The FREDMANS project aims at developing a circular performance of advanced nuclear fuel exemplified by nitrides. The range of work starts at the very basic understanding of the principles behind e.g. 3D printing of nuclear fuel all the way to actual cost estimates for implementation of industrial scale processes based on the results achieved in the more fundamental work packages. In the first period of the work some decisions about technical issues have been taken such as the selection of industrial production via the fluoride route and the recovery of the N-15 released during the recycling of the used fuel. The actual separation of the elements from the used fuel is not a part of the FRDMANS project which means that issues with those processes are not handled.

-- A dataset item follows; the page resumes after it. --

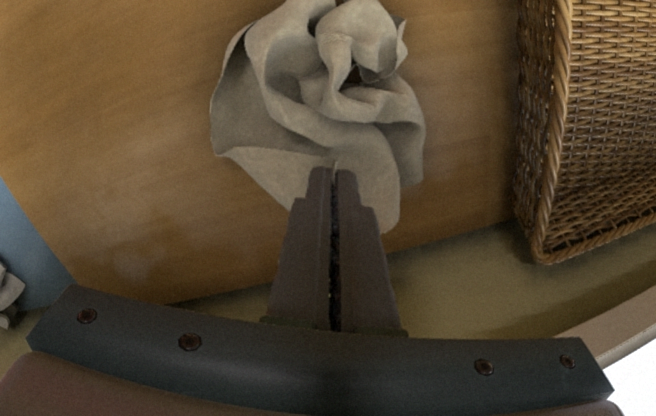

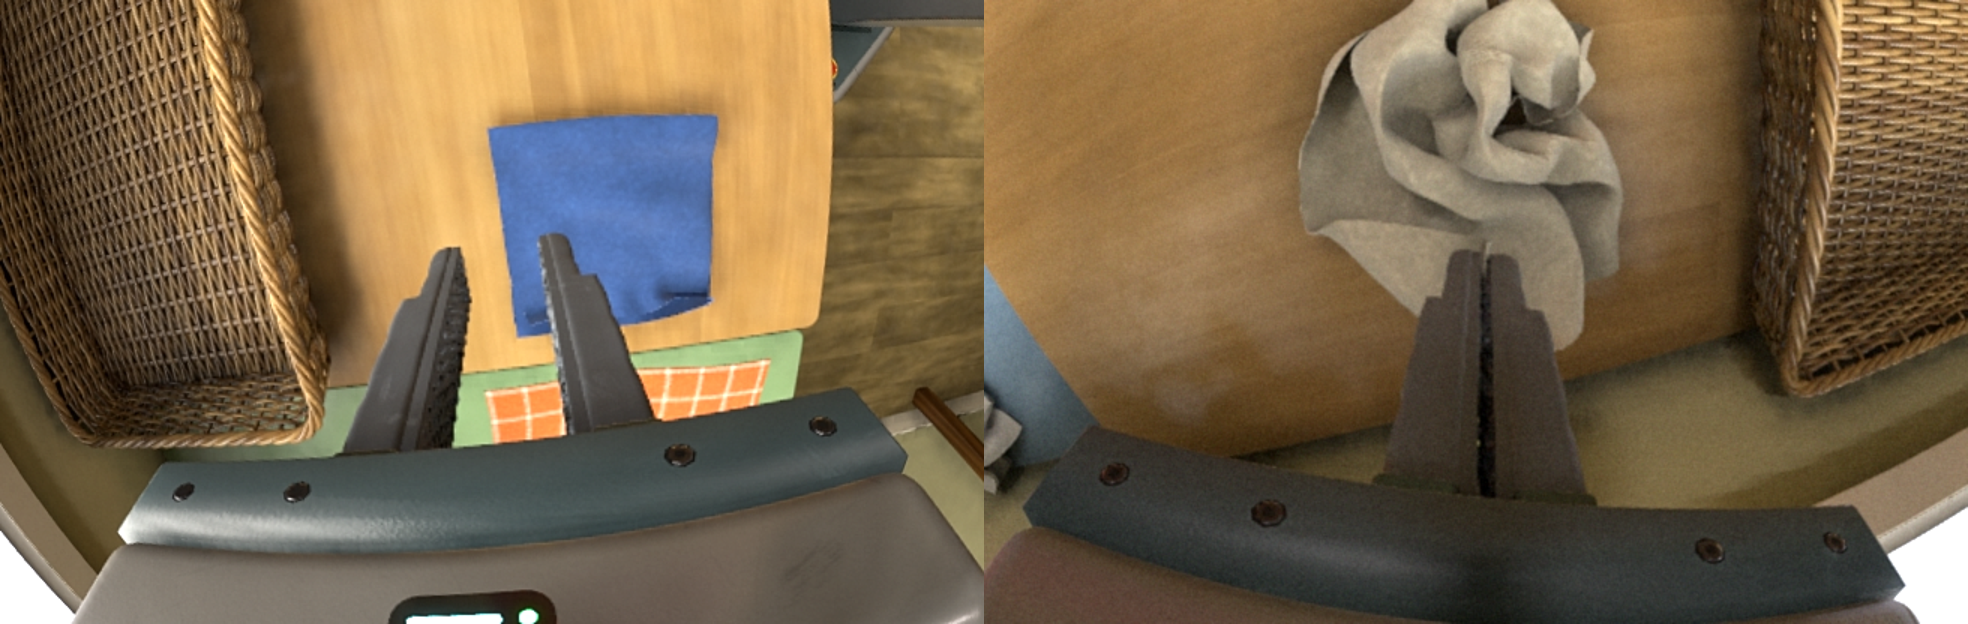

Otherwise, a special emphasis has been put into identifying secondary waste streams originating from the fuel fabrication as well as the behaviour of the ultimate nuclear waste during both interim and final storage. Due to the early stage of the project not so many final technical results have been made but all project organization ranging from websites, project handbook etc. has been created. The project has also been presented in several events highlighting the possibility for cooperation with other relevant initiatives such as the new large scale gen IV project launched in Sweden, MÅSTE.

The project is still in an early phase why most of the technical work is in a scoping stadium. However, there are some specific highlights to mention in the different workpackages. In the case of fuel manufacturing experiments with electrojetting technique on internal gelation-based systems showed the production of microspheres ranging from a few µm to about 1000 µm in size. It was also discovered that uranium mononitride can be created continuously from uranium tetrafluoride and uranium hexafluoride in small quantities, though increasing batch size leads to decreased yield. 3D printing of ceramics using the LPBF (Laser Powder Bed Fusion)/SLM (Selective Laser Melting) method was explored successfully. Some steps have been taken towards the final industrialization were a comprehensive understanding of the legal and regulatory requirements for establishing a facility was needed. This pre-study has now been concluded, providing clarity on legal requirements and confirming the feasibility of siting such a facility at Studsvik in Sweden, with minor adjustments to permits required for pilot-scale operations. It was also proved that the ammonolysis of fluorides is a suitable, scalable manufacturing method for UN.